In this tutorial, you will learn how to configure and use the External Secrets Operator. External Secrets Operator is a Kubernetes operator that integrates external secret management systems like AWS Secrets Manager, HashiCorp Vault, Google Secrets Manager, Azure Key Vault and many more. The operator reads information from external APIs and automatically injects the values into a Kubernetes Secret. You will be installing and configuring Vault server on an external DO Droplet.

The goal of External Secrets Operator is to synchronize secrets from external APIs into Kubernetes. ESO is a collection of custom API resources - ExternalSecret, SecretStore and ClusterSecretStore that provide a user-friendly abstraction for the external API that stores and manages the lifecycle of the secrets for you.

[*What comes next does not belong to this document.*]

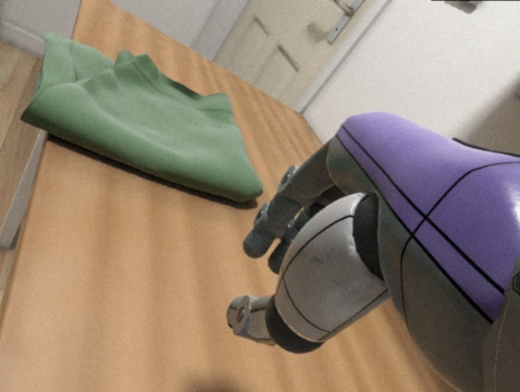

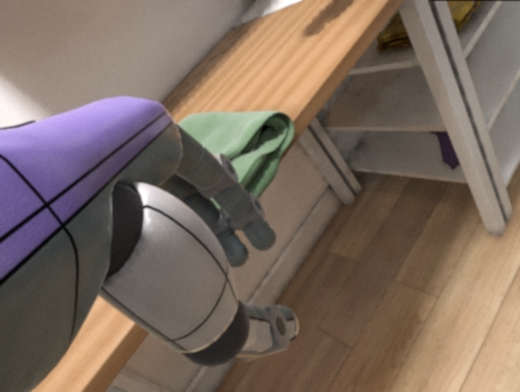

If you are using an external secrets manager to handle sensitive data then ESO if the way to go. Examples of secrets managers include HashiCorp Vault, AWS Secrets Manager, IBM Secrets Manager, Azure Key Vault, Akeyless, Google Secrets Manager, etc. To get secrets from you secrets manager into your cluster is by using the External Secrets Operator, a Kubernetes operator that enables you to integrate and read values from your external secrets management system and insert them as Secrets in your cluster. On the other hand if you are not using an external secrets manager you can use Sealed Secrets to handle sensitive data. Sealed Secrets allow for “one-way” encryption of your Kubernetes Secrets and can only be decrypted by the Sealed Secrets controller running in your target cluster. This mechanism is based on public-key encryption, a form of cryptography consisting of a public key and a private key pair. One can be used for encryption, and only the other key can be used to decrypt what was encrypted. To use Sealed Secrets, you have to deploy the controller to your target cluster and download the kubeseal CLI tool.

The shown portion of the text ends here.